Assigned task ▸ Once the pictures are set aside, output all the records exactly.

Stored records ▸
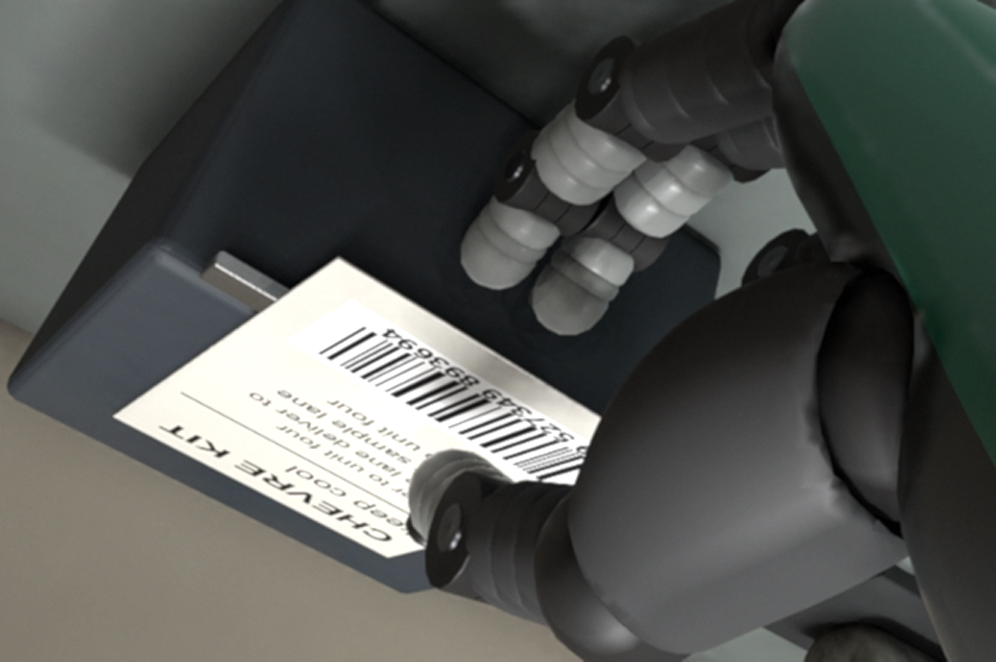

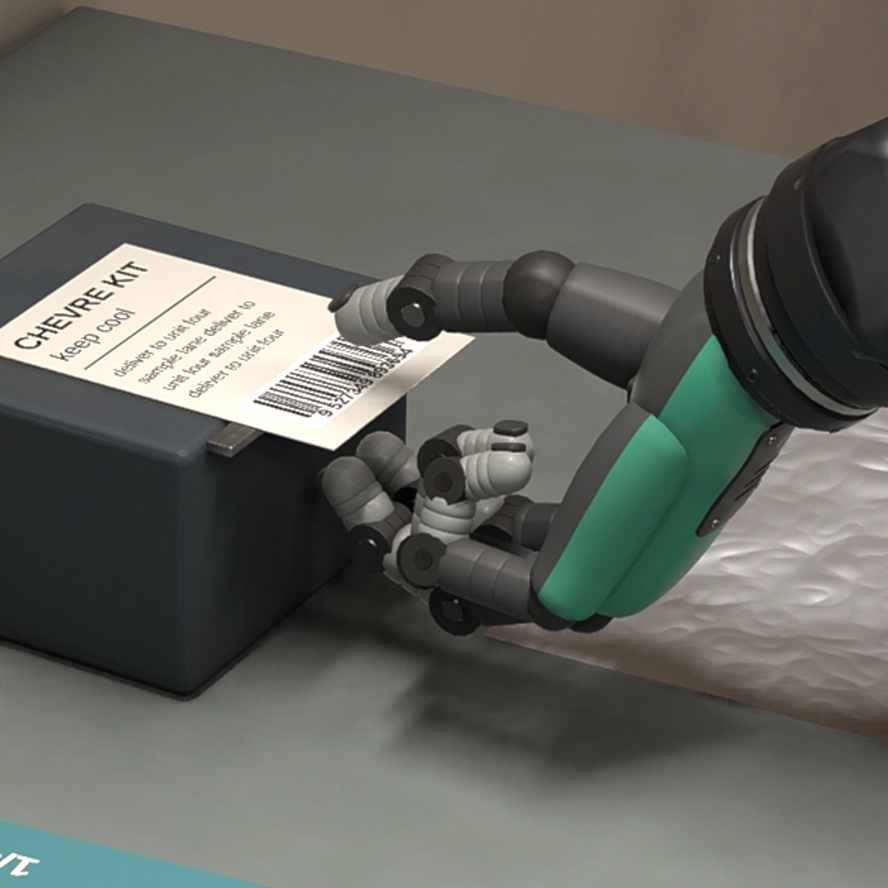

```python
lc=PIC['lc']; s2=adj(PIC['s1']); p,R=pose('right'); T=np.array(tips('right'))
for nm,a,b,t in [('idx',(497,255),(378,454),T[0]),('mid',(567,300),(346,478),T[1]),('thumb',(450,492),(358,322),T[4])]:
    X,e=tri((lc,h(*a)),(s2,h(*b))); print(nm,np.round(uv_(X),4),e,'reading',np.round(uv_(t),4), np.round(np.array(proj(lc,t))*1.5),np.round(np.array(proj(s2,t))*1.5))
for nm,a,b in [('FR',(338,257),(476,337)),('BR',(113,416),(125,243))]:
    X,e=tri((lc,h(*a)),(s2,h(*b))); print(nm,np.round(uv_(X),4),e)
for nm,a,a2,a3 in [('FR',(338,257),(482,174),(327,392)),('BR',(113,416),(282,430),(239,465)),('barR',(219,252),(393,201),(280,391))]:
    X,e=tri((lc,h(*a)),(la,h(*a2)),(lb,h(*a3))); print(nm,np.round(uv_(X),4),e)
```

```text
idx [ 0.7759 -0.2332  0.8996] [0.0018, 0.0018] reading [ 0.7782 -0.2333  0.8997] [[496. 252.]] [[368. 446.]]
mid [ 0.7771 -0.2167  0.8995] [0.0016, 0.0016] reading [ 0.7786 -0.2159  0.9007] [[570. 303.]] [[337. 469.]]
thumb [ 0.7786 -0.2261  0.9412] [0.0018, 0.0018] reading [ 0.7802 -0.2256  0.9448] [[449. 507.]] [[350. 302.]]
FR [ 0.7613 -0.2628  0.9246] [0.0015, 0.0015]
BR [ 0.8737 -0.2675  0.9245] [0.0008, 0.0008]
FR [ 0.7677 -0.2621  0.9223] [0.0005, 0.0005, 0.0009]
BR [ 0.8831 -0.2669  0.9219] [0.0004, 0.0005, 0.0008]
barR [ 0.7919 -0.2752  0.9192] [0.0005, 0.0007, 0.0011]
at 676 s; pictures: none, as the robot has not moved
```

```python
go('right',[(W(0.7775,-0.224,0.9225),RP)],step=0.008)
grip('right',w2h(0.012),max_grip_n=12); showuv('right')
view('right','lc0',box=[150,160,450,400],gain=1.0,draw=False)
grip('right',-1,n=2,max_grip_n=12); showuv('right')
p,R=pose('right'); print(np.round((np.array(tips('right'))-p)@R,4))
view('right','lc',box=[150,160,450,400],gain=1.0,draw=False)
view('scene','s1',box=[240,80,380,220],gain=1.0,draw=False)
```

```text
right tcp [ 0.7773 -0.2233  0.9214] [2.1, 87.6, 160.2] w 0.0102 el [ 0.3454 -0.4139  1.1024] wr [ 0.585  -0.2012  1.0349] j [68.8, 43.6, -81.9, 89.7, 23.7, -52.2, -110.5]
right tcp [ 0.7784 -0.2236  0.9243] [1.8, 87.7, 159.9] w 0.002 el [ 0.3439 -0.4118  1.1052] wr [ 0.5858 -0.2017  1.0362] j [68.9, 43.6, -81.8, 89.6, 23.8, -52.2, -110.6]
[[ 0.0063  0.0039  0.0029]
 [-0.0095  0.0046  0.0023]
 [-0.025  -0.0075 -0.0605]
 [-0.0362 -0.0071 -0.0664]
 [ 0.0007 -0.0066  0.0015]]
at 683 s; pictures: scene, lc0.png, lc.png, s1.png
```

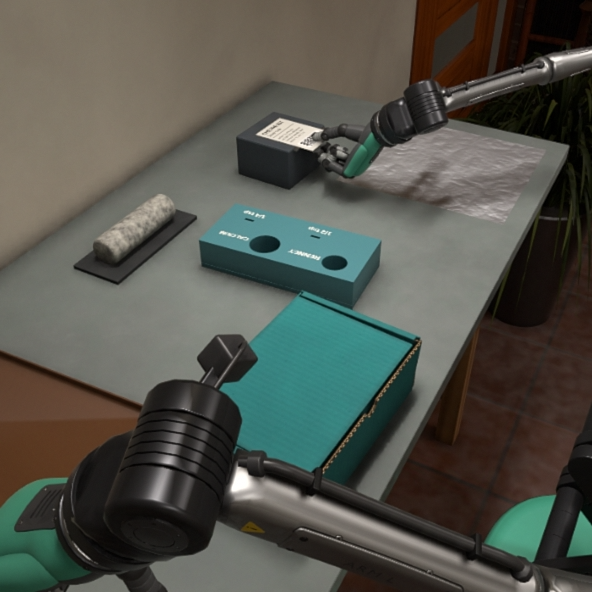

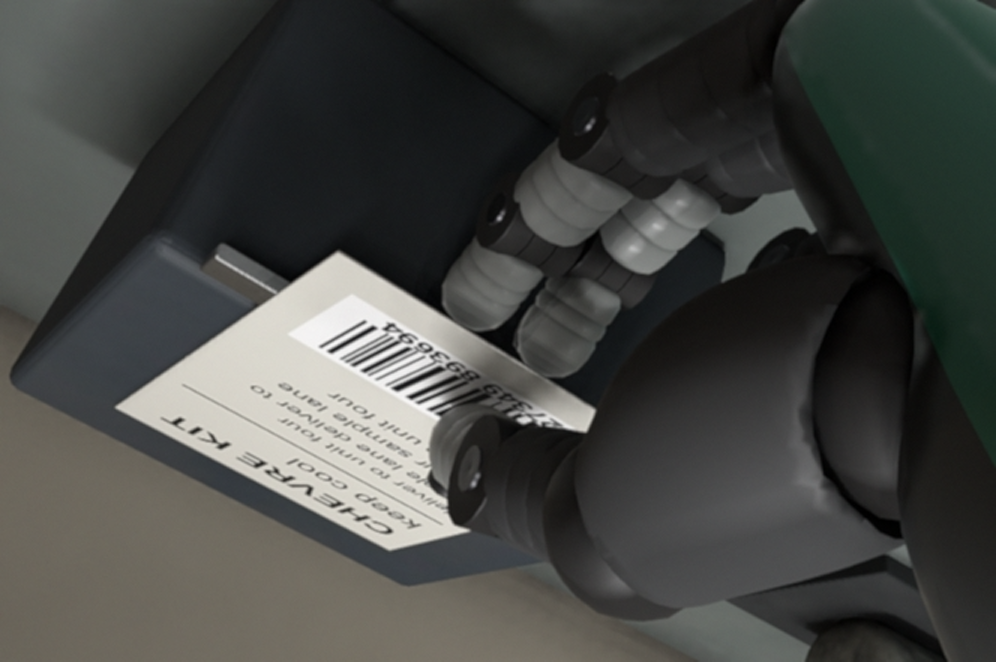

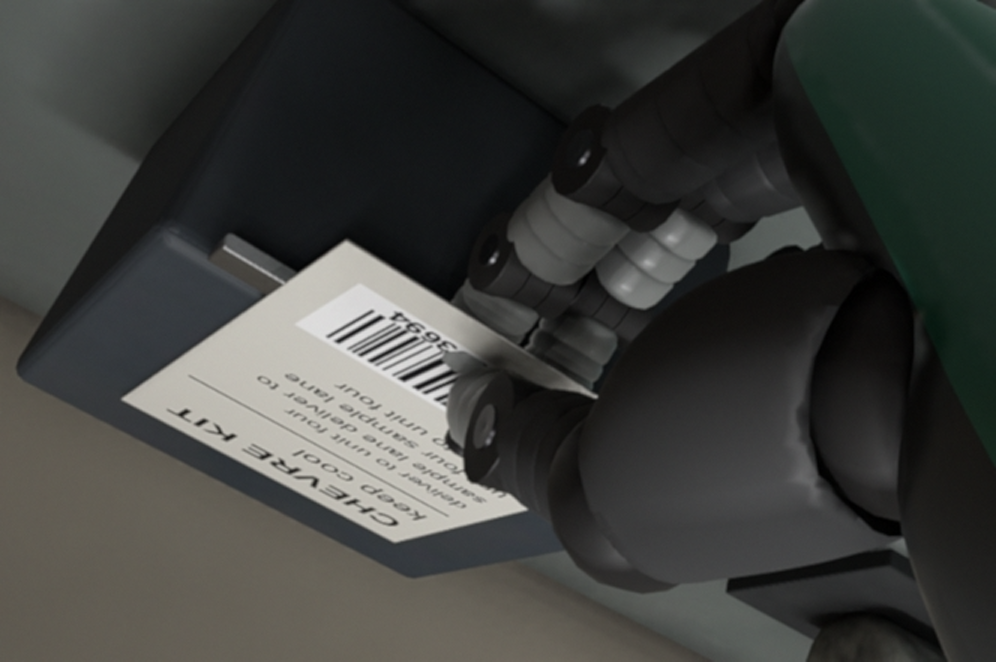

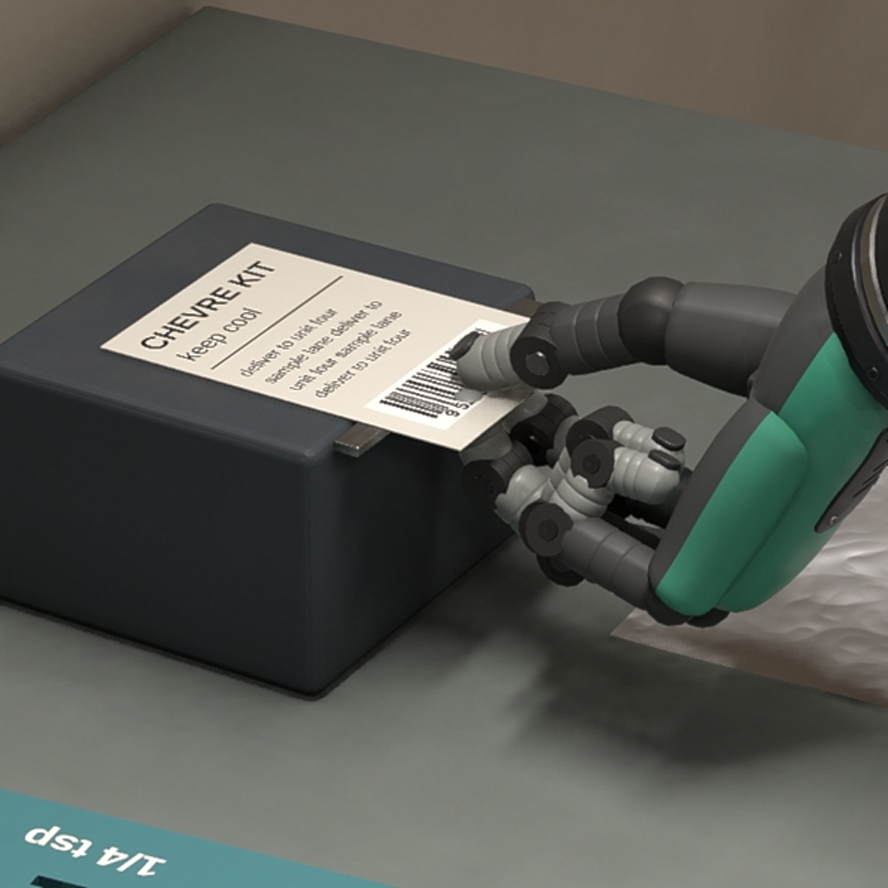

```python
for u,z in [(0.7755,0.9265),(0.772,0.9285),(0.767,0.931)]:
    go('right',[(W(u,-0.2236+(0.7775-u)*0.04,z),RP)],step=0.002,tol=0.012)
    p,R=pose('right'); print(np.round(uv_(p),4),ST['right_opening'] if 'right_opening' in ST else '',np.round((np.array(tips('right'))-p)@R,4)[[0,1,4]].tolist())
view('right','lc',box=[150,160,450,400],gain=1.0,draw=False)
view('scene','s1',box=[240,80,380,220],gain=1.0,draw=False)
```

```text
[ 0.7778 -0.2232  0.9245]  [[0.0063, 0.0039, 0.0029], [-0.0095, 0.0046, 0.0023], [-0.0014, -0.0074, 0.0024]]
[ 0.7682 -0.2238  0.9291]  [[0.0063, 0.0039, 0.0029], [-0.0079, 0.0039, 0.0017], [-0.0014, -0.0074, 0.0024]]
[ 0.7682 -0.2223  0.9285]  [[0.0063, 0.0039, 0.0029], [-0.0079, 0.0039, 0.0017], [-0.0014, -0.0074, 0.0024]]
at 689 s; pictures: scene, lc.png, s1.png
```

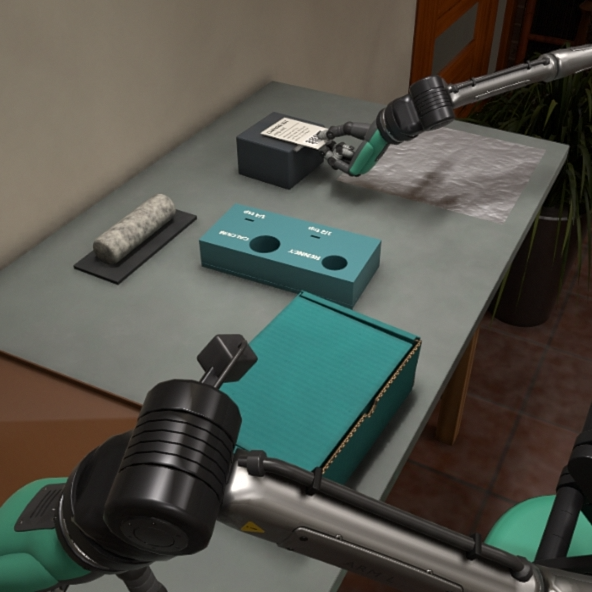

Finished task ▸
```python
lc=PIC['lc']; s2=adj(PIC['s1']); p,R=pose('right'); T=np.array(tips('right'))
for nm,a,b,t in [('idx',(497,255),(378,454),T[0]),('mid',(567,300),(346,478),T[1]),('thumb',(450,492),(358,322),T[4])]:
    X,e=tri((lc,h(*a)),(s2,h(*b))); print(nm,np.round(uv_(X),4),e,'reading',np.round(uv_(t),4), np.round(np.array(proj(lc,t))*1.5),np.round(np.array(proj(s2,t))*1.5))
for nm,a,b in [('FR',(338,257),(476,337)),('BR',(113,416),(125,243))]:
    X,e=tri((lc,h(*a)),(s2,h(*b))); print(nm,np.round(uv_(X),4),e)
for nm,a,a2,a3 in [('FR',(338,257),(482,174),(327,392)),('BR',(113,416),(282,430),(239,465)),('barR',(219,252),(393,201),(280,391))]:
    X,e=tri((lc,h(*a)),(la,h(*a2)),(lb,h(*a3))); print(nm,np.round(uv_(X),4),e)
```

```text
idx [ 0.7759 -0.2332  0.8996] [0.0018, 0.0018] reading [ 0.7782 -0.2333  0.8997] [[496. 252.]] [[368. 446.]]
mid [ 0.7771 -0.2167  0.8995] [0.0016, 0.0016] reading [ 0.7786 -0.2159  0.9007] [[570. 303.]] [[337. 469.]]
thumb [ 0.7786 -0.2261  0.9412] [0.0018, 0.0018] reading [ 0.7802 -0.2256  0.9448] [[449. 507.]] [[350. 302.]]
FR [ 0.7613 -0.2628  0.9246] [0.0015, 0.0015]
BR [ 0.8737 -0.2675  0.9245] [0.0008, 0.0008]
FR [ 0.7677 -0.2621  0.9223] [0.0005, 0.0005, 0.0009]
BR [ 0.8831 -0.2669  0.9219] [0.0004, 0.0005, 0.0008]
barR [ 0.7919 -0.2752  0.9192] [0.0005, 0.0007, 0.0011]
at 676 s; pictures: none, as the robot has not moved
```

```python
go('right',[(W(0.7775,-0.224,0.9225),RP)],step=0.008)
grip('right',w2h(0.012),max_grip_n=12); showuv('right')
view('right','lc0',box=[150,160,450,400],gain=1.0,draw=False)
grip('right',-1,n=2,max_grip_n=12); showuv('right')
p,R=pose('right'); print(np.round((np.array(tips('right'))-p)@R,4))
view('right','lc',box=[150,160,450,400],gain=1.0,draw=False)
view('scene','s1',box=[240,80,380,220],gain=1.0,draw=False)
```

```text
right tcp [ 0.7773 -0.2233  0.9214] [2.1, 87.6, 160.2] w 0.0102 el [ 0.3454 -0.4139  1.1024] wr [ 0.585  -0.2012  1.0349] j [68.8, 43.6, -81.9, 89.7, 23.7, -52.2, -110.5]
right tcp [ 0.7784 -0.2236  0.9243] [1.8, 87.7, 159.9] w 0.002 el [ 0.3439 -0.4118  1.1052] wr [ 0.5858 -0.2017  1.0362] j [68.9, 43.6, -81.8, 89.6, 23.8, -52.2, -110.6]
[[ 0.0063  0.0039  0.0029]
 [-0.0095  0.0046  0.0023]
 [-0.025  -0.0075 -0.0605]
 [-0.0362 -0.0071 -0.0664]
 [ 0.0007 -0.0066  0.0015]]
at 683 s; pictures: scene, lc0.png, lc.png, s1.png
```





```python
for u,z in [(0.7755,0.9265),(0.772,0.9285),(0.767,0.931)]:
    go('right',[(W(u,-0.2236+(0.7775-u)*0.04,z),RP)],step=0.002,tol=0.012)
    p,R=pose('right'); print(np.round(uv_(p),4),ST['right_opening'] if 'right_opening' in ST else '',np.round((np.array(tips('right'))-p)@R,4)[[0,1,4]].tolist())
view('right','lc',box=[150,160,450,400],gain=1.0,draw=False)
view('scene','s1',box=[240,80,380,220],gain=1.0,draw=False)
```

```text
[ 0.7778 -0.2232  0.9245]  [[0.0063, 0.0039, 0.0029], [-0.0095, 0.0046, 0.0023], [-0.0014, -0.0074, 0.0024]]
[ 0.7682 -0.2238  0.9291]  [[0.0063, 0.0039, 0.0029], [-0.0079, 0.0039, 0.0017], [-0.0014, -0.0074, 0.0024]]
[ 0.7682 -0.2223  0.9285]  [[0.0063, 0.0039, 0.0029], [-0.0079, 0.0039, 0.0017], [-0.0014, -0.0074, 0.0024]]
at 689 s; pictures: scene, lc.png, s1.png
```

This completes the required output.